I wanted to jump into the Hammett thread, but being a tough guy, had
lost a fight with myself and was laid up.
I threw myself onto the large fieldstone hearth in the living room and
was knocked silly.
Here are a few late thoughts.
I think you need to place Hammett's political leanings in the context
of the times.
The labor struggles of that era were both polarized and brutal and as
a Pinkerton, he was likely engaged in some rough stuff in suppressing
union organizing.
He felt very badly about this in his later life.
Add to that the feelings in the 30's that capitalism may have failed
and the Russians 'were the only people standing up to the NAZIs,' and
I can understand the leftward drift of many people at the time.
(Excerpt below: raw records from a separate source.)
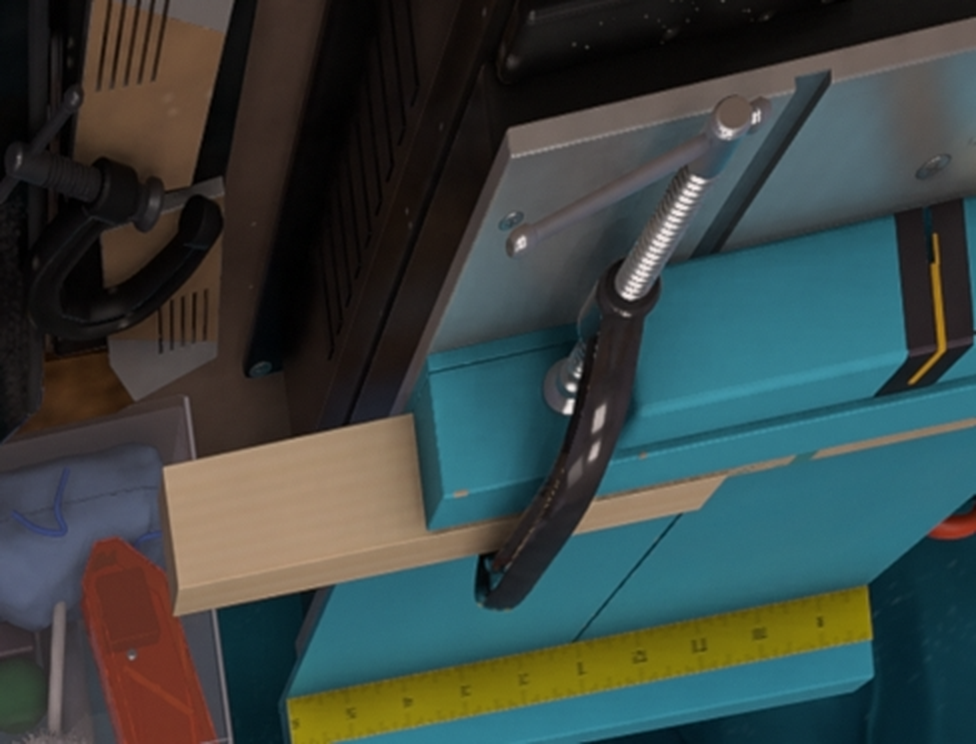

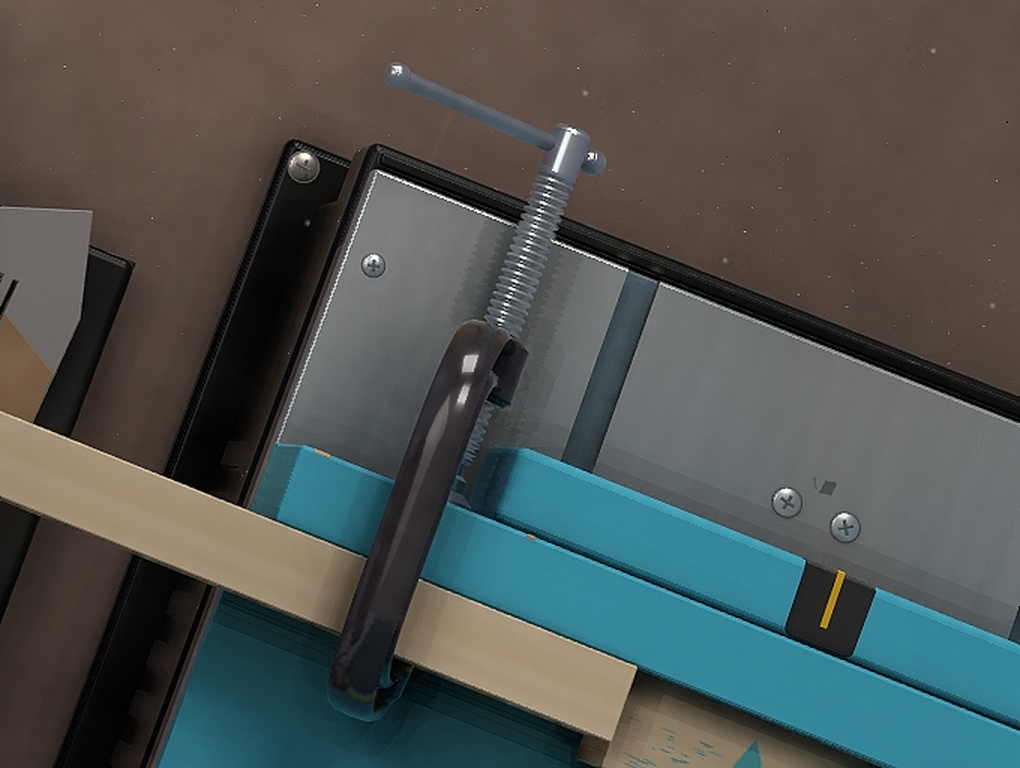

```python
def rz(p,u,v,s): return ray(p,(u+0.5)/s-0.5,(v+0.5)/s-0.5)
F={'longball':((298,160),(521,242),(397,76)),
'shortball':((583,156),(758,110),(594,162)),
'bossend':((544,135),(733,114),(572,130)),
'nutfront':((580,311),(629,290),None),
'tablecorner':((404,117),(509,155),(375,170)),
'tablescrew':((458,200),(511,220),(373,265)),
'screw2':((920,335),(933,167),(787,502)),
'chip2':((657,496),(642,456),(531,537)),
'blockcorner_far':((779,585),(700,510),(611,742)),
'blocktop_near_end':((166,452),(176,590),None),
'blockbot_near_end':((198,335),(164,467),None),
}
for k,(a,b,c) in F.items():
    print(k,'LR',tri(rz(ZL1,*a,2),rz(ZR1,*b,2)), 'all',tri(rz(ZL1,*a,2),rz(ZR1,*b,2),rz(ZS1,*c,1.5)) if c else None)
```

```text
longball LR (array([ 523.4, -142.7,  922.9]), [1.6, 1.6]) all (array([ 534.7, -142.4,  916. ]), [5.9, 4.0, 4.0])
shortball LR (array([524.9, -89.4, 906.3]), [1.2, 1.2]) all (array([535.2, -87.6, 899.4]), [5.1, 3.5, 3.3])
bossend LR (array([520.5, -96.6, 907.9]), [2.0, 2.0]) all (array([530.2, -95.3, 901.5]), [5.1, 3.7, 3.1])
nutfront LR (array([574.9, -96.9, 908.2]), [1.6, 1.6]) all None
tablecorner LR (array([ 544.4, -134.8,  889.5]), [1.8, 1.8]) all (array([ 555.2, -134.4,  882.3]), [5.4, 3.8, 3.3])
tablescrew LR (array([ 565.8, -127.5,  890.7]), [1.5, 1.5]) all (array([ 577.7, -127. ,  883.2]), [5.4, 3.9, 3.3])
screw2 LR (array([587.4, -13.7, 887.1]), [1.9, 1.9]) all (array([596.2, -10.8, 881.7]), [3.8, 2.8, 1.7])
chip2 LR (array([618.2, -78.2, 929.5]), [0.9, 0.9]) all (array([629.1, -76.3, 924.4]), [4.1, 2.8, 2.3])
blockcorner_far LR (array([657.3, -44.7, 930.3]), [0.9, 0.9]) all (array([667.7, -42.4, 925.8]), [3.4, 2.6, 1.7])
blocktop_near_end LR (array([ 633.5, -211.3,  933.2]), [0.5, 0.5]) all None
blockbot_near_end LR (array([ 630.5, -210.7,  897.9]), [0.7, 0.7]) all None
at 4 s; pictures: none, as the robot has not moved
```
Of course, the Molotov-Ribbentrop pact (39) and the slow economic
recovery of the west made both concepts suspect by the 40's` to all
but the most dogmatic, but there was a lot of fear in the 30's that
our system may have failed and likewise the rise of NAZI Germany was
truly frightening.
One of the things I find interesting about noir and hard-boiled
fiction is that it addresses the problems of success in the same ways
that science fiction addresses the problems of progress and yet it is
written by people all across the ideological spectrum. In that sense,
it is a subversive literature even if apolitical.
It's a lot more fun that political theory, too.